By this time of year, many Jews are holidayed out. We’ve sat through Rosh Hashanah and Yom Kippur and used our personal days at work for the privilege. Perhaps we managed to celebrate Sukkot. But hold on, there’s still Hoshanna Rabbah, Shemini Atzeret, and Simchat Torah–all this week! That’s right, the Jewish month of Tishrei is chock full of enough holidays to exhaust any rabbi and wear out all but the most devoted congregants. What gives?


Obviously, this time of year was very important for the ancient Israelites as they celebrated the fall harvest and then prayed for rain for a good spring harvest the following year, and most of these holidays are agricultural in origin. But there’s an important spiritual message here as well–one that shouldn’t be overlooked as we finish one holiday and immediately prepare for the next. The New Year, after all, is about recognizing that we do not control what happens to us. In the words of the Unetaneh Tokef prayer, “Who will live and who will die” is in God’s hands.

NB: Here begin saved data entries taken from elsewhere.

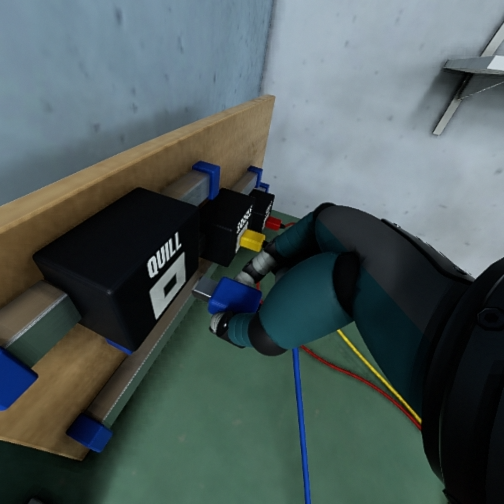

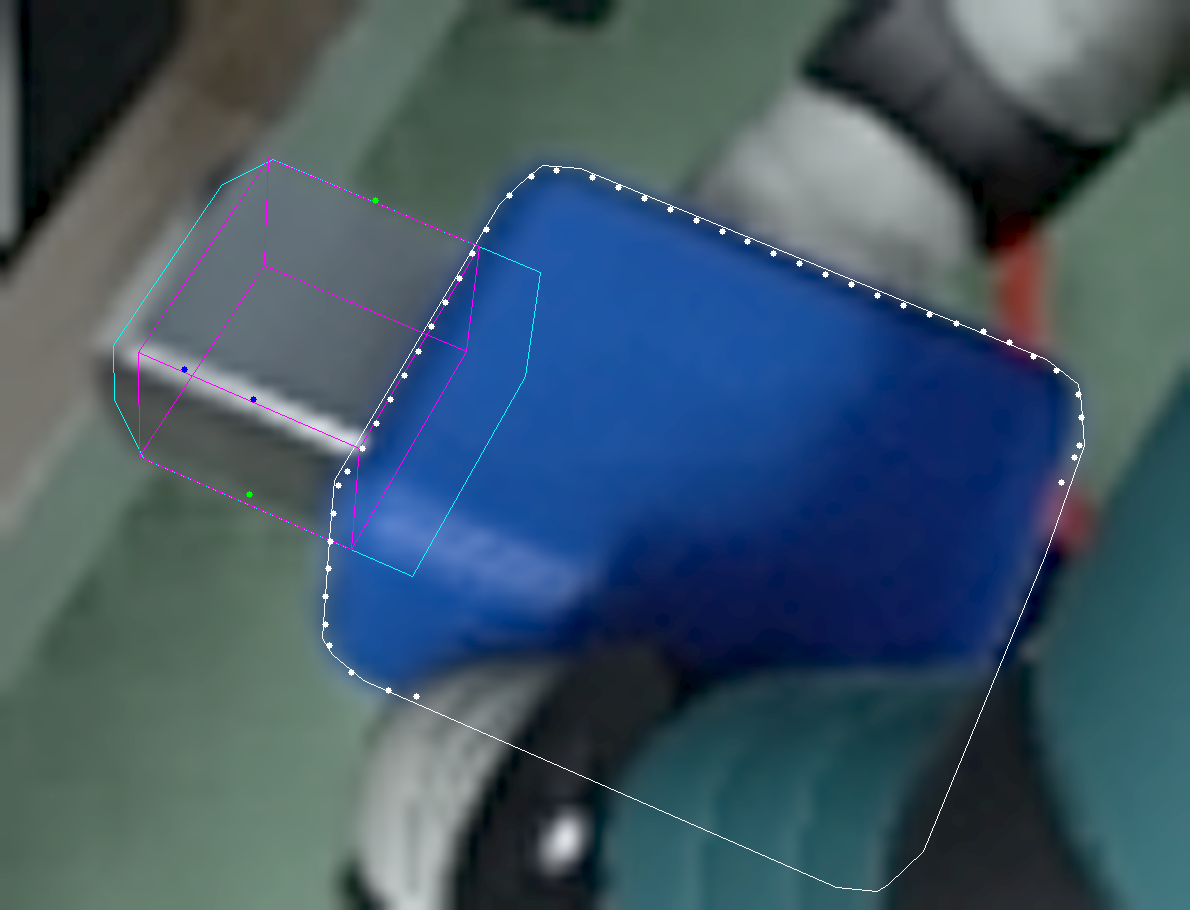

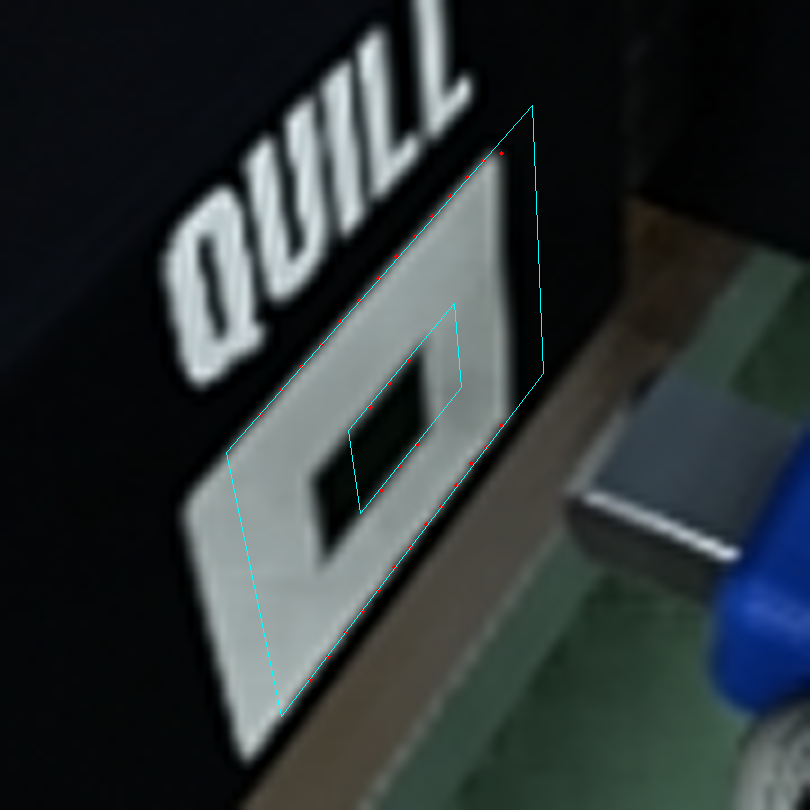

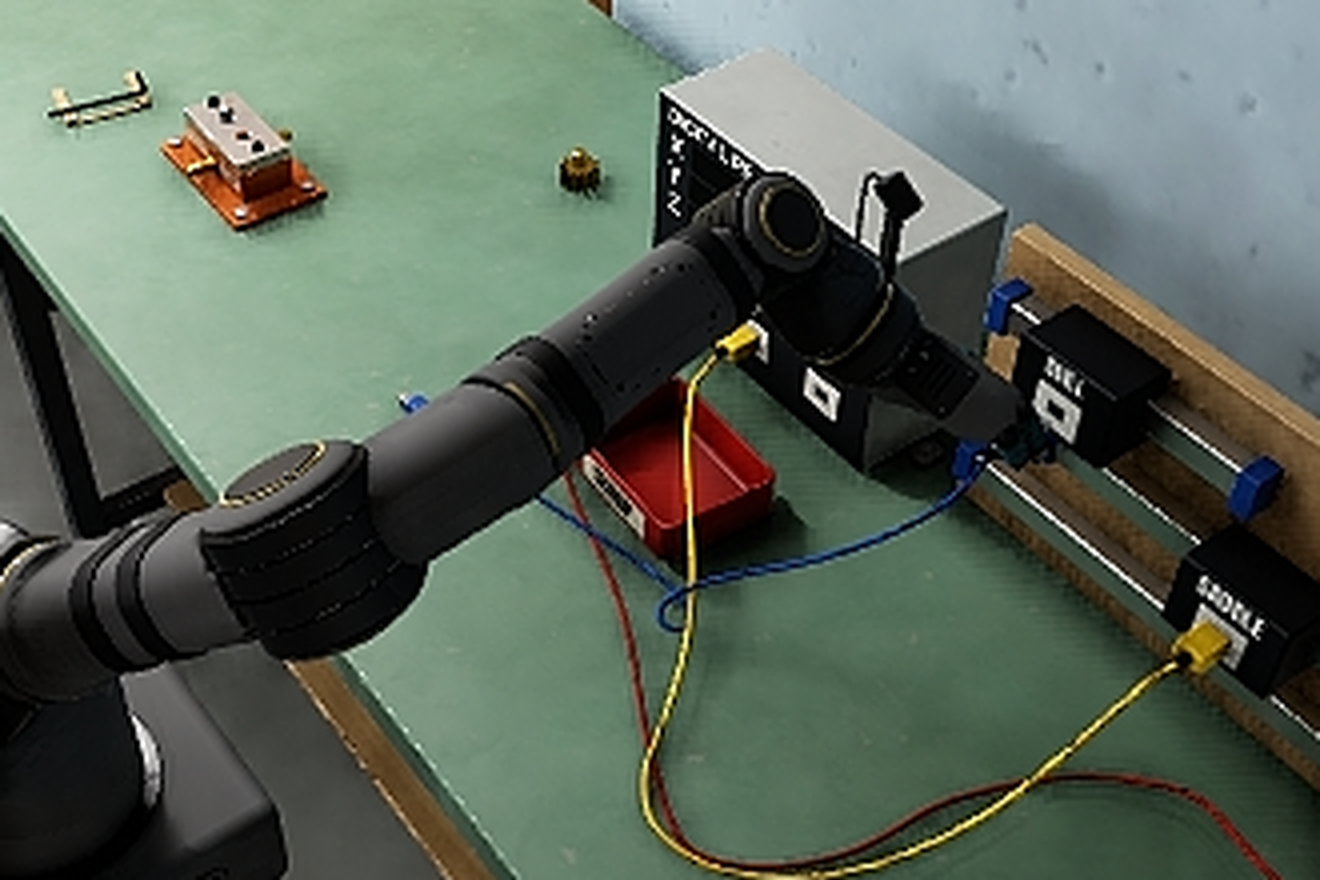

This message could be paralyzing or induce a certain fatalism, but instead, we are told to move trustfully and joyfully into the New Year by taking our tables and our plates and meals out to the sukkah (a temporary structure usually consisting of three walls and covered by tree branches) and celebrate there. It may be cold, it may rain (when I served a congregation in Minneapolis they spoke of sitting in their sukkah in the snow!)–and yet we leave the usual shelter of our warm homes and dine al fresco for a week. The message? Even if we can’t control the elements (let alone our fates for the coming year) we don’t shut ourselves up in our homes, scared to leave, counting on the false sense of security four strong walls and a solid roof bring, should we be fortunate enough to have them. Instead, we dwell in the uncertainty, but do it mindfully and joyfully taking with us the true sources of our security–our families, our faith, and our traditions.
At the end of the holiday we celebrate Simchat Torah by completing the annual cycle of Torah reading with song and joyous dancing and beginning the cycle immediately anew. This reinforces the message that now we have truly begun again – that we can resume the cycle of our lives following the New Year, having assimilated the messages both of our ultimate lack of control and the joy that can come in stripping away illusions and moving forward with confidence and rejoicing. It is a message that can infuse our lives and choices for the remaining 11 months of the year.